How to Hail Hall

A previously unseen and very slightly interesting letter from Turing to Philip Hall, his teacher, friend and colleague at King’s and Bletchley Park. It was written during the couple of years when Turing had departed Bletchley Park to work on the Delilah speech encryption project Delilah. (It’s my theory that it was the analyses of the nonlinear instabilities of those Delilah electronic circuits that inspired Turing’s mechanism for the model that became The Chemical Basis of Morphogenesis). One point of interest for some might be the group theory problem Turing raises. It is almost certainly the problem Hodges mentions in note 5.14 of ATTE and corresponds to the manuscript On Permutation Groups.
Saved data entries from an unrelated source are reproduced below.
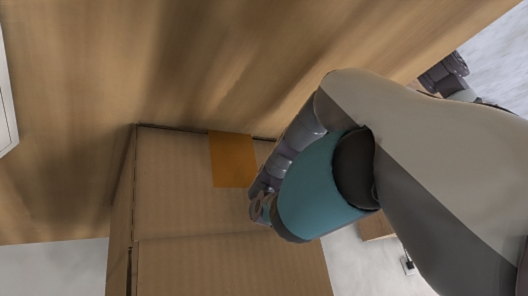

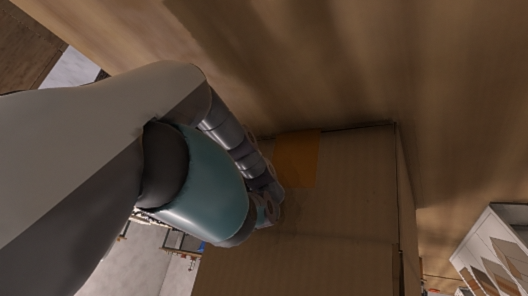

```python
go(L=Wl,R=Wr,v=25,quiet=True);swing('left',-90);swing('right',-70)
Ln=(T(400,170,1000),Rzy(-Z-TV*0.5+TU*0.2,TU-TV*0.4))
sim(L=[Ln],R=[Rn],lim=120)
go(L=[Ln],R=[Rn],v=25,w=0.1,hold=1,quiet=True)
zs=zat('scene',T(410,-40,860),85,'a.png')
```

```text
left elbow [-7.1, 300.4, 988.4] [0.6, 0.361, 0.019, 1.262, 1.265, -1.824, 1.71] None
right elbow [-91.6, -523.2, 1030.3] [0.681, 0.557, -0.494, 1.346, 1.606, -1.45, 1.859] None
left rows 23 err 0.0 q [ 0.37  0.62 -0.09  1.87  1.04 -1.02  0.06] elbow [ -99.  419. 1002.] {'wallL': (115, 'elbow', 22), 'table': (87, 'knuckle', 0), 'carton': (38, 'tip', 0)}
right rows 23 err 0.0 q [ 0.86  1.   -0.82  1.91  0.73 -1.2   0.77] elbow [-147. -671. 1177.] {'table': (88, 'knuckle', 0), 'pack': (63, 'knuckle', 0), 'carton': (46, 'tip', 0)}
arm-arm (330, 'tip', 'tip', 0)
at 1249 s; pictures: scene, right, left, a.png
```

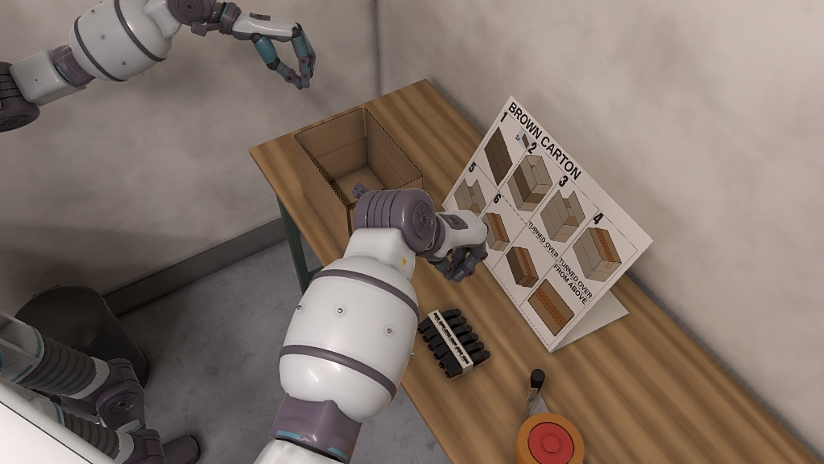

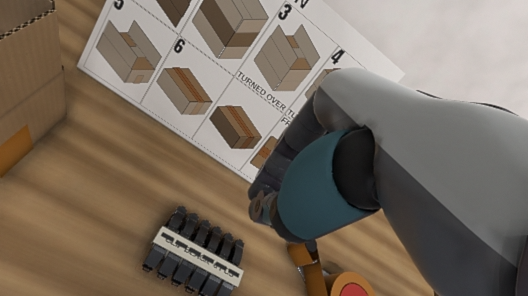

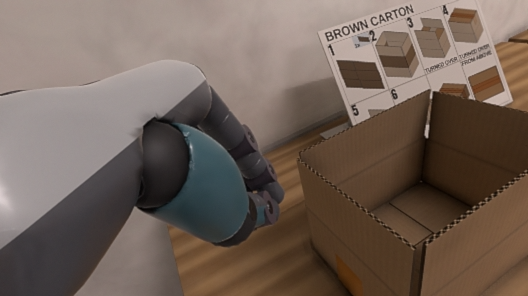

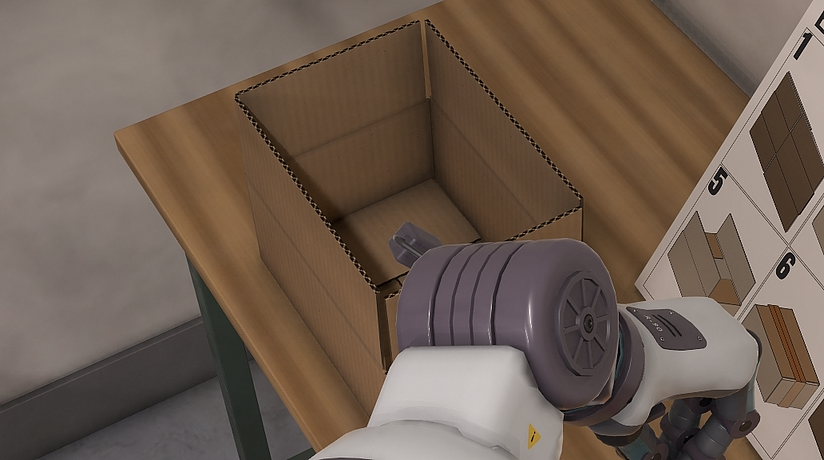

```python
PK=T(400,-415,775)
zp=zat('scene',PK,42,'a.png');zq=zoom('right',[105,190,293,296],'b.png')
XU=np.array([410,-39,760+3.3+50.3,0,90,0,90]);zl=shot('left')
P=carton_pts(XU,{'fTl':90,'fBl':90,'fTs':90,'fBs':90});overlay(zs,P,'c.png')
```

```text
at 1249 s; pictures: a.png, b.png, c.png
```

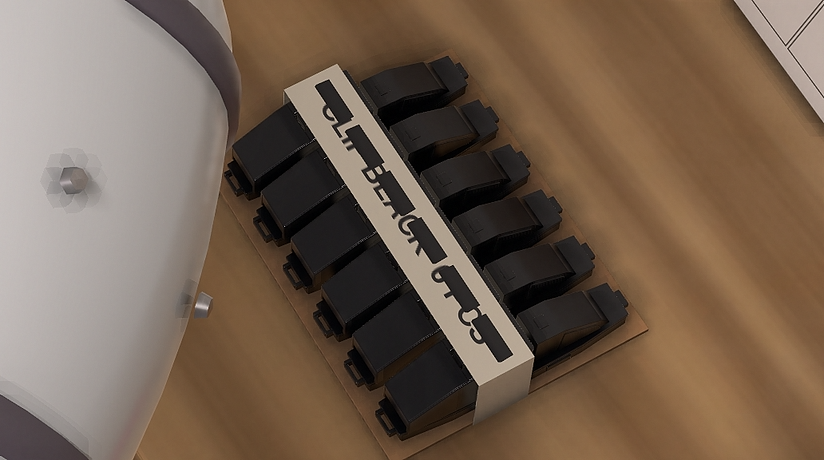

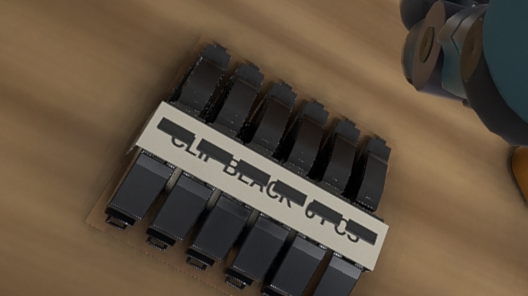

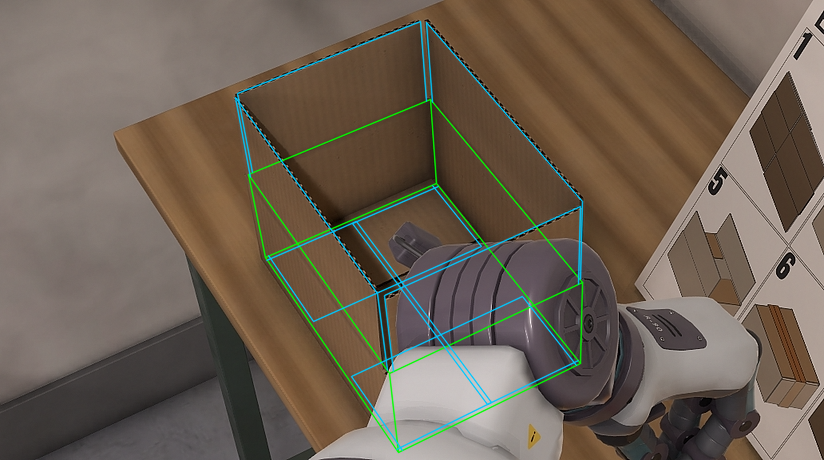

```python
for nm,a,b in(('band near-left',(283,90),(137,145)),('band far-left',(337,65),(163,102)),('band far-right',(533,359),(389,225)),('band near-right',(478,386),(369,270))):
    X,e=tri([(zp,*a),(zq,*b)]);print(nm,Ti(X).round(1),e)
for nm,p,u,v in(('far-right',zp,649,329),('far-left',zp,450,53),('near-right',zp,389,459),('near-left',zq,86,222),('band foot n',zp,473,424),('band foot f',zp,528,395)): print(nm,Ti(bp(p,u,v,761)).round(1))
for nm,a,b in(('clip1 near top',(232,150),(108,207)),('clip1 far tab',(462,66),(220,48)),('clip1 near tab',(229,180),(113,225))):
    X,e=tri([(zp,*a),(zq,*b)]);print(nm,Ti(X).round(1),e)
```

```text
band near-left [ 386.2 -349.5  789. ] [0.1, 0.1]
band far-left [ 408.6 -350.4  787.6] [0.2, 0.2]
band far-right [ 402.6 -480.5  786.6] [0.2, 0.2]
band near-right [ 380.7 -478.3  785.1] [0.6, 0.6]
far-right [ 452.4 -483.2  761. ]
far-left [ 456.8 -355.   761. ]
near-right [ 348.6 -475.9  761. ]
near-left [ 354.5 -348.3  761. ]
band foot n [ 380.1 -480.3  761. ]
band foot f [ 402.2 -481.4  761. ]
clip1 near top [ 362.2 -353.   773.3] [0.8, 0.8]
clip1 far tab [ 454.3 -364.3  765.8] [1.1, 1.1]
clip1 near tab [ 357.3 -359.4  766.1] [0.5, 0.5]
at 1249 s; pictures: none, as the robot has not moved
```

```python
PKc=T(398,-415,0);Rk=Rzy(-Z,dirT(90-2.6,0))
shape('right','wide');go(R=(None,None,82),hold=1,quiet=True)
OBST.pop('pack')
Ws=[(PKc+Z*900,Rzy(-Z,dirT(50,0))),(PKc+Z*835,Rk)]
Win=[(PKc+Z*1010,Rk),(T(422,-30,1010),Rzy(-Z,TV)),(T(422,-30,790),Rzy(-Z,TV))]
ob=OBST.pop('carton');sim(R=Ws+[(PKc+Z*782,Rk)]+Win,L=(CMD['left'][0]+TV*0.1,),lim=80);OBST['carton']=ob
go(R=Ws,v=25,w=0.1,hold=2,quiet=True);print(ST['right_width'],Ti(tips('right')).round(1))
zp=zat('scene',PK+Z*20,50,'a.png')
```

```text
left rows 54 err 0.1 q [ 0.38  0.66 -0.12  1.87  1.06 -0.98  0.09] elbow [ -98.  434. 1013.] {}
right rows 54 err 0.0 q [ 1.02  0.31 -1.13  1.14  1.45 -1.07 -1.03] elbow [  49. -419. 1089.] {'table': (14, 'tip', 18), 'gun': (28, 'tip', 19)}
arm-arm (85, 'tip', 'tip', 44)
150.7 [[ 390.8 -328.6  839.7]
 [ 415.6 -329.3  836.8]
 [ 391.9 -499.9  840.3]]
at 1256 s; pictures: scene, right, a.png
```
For me, more interesting is the social context in which Turing addresses his old friend as ‘Philip’. Turing’s first letter to Hall, announcing his first paper just a year after graduating, is topped and tailed ‘Dear Mr Hall’ and ‘A.M. Turing’, the near universal convention between student and don. A year later the address has become ‘Dear Hall’, the near universal convention between don and don. For example, Turing also carried on a long correspondence with Albert Ingham, who had been his other teacher at King’s, which always remained as ‘Turing’ and Ingham’ (see this example). But with Philip Hall, Turing progressed to the much more intimate ‘Philip’ by about 1937 and that’s where it stayed. I had already seen these gradations of emotional intimacy from the Hall letters in the King’s archive and their absence in the Ingham archive in Trinity but it is interesting to see them confirmed here.
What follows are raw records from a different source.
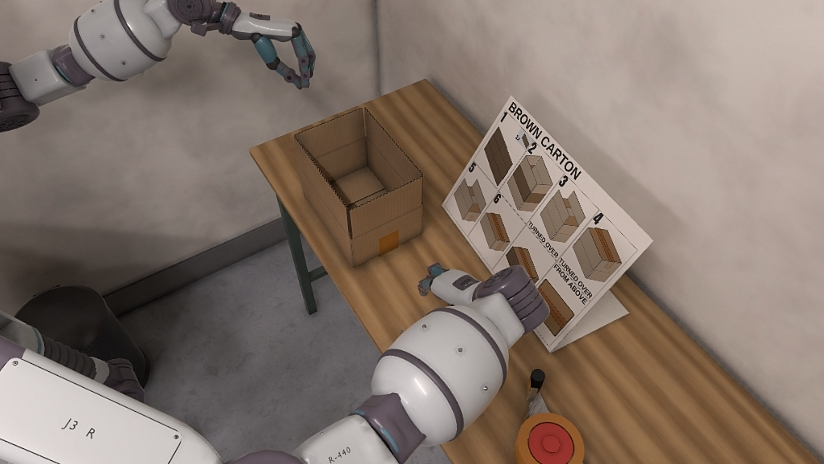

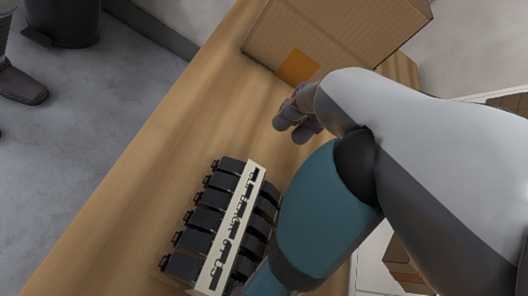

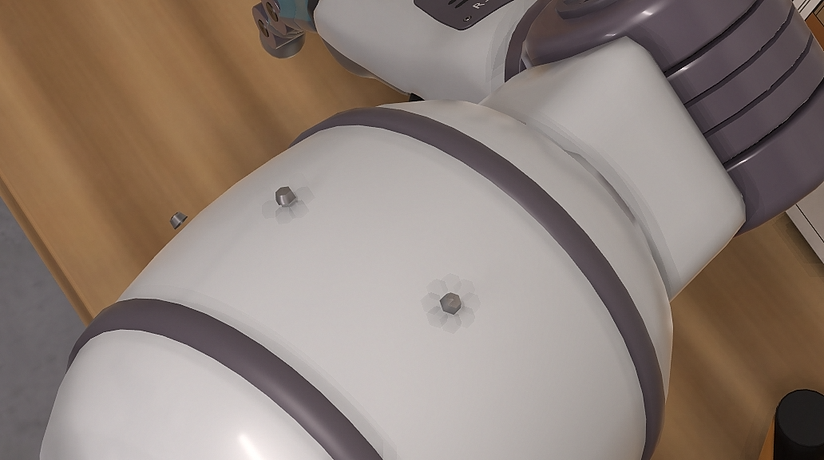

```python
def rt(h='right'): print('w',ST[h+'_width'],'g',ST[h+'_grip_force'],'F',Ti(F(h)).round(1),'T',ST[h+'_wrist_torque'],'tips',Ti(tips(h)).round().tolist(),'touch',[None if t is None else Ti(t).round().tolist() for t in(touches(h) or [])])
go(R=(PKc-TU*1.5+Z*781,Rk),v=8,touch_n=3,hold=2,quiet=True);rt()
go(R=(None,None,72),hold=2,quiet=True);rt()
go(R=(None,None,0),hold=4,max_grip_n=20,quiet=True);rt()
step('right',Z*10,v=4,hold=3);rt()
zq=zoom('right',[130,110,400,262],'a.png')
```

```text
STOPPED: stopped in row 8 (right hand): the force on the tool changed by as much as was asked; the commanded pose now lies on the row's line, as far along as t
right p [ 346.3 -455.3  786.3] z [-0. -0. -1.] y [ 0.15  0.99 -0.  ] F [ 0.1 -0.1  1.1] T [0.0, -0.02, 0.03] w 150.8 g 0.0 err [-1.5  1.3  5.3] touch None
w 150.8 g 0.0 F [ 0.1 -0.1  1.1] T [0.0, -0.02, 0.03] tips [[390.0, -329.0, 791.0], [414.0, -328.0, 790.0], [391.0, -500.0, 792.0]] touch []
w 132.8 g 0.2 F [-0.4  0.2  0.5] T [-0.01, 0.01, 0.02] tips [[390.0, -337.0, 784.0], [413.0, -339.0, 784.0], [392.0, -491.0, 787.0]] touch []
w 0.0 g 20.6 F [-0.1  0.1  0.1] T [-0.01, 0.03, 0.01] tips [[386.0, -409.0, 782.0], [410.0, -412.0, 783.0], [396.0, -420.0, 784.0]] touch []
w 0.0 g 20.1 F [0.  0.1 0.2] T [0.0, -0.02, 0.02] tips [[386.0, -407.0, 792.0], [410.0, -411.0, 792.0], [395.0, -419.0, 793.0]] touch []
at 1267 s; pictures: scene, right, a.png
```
The lectureship is slightly mysterious. Max Newman’s obituary says Turing was offered one in 1945, and his mother thought so so. Hodges, correctly I think, dismisses the fact there was ever a formal offer as he found no record in the Faculty Board minutes. Most likely Turing did apply for the lectureship and didn’t get it (again). One wonders if that contributed to his decision to go to NPL rather than straight back to King’s. His thought of using Hall and Newman as referees make sense as two people in Cambridge who understood his work well, but it was surely naive to think of Maurice Pryce, then a very junior lecturer whose word would not have counted for much. And interesting who he didn’t consider naming as supportive, most especially Albert Ingham.

The other thing I note is the reference to ‘Bletchley Park’ as ‘the firm’. I know that later became how MI6 and the CIA referrred to itself and, apparently, the British Royal Family too (I wonder which came first), and to me it evokes organised football hooligans more than anything else. But I wasn’t aware of this usage for GCHQ before, with its implications not just of the dividends of loyalty but also of punishment for disloyalty.

Turing to Hall, around 1945. Cambridge University Library (thanks!) Hall Papers MS Add 10311 Box 14. Copyright King’s College Cambridge.

Here’s the text of the letter:

Hanslope Park

Hanslope

Bucks

Dear Philip, I see there is a vacant lectureship (or rather 3 of them) I am sending my name in. May I quote you as a referee? I am thinking of mentioning Newman, Pryce, and you.

Recently I have been playing with a possible application of group theory with some application to the work of the firm viz 'What are the permutation groups on N symbols which contain an N-cycle R? I investigated it as far as N=8 , and found that most such groups are either a) intransitive or injunctive b) consisting of elements commuting with a power of R , c) the normalizer of R , but in case N=7 and N=8 these were groups associated with 7-point geometry which came in.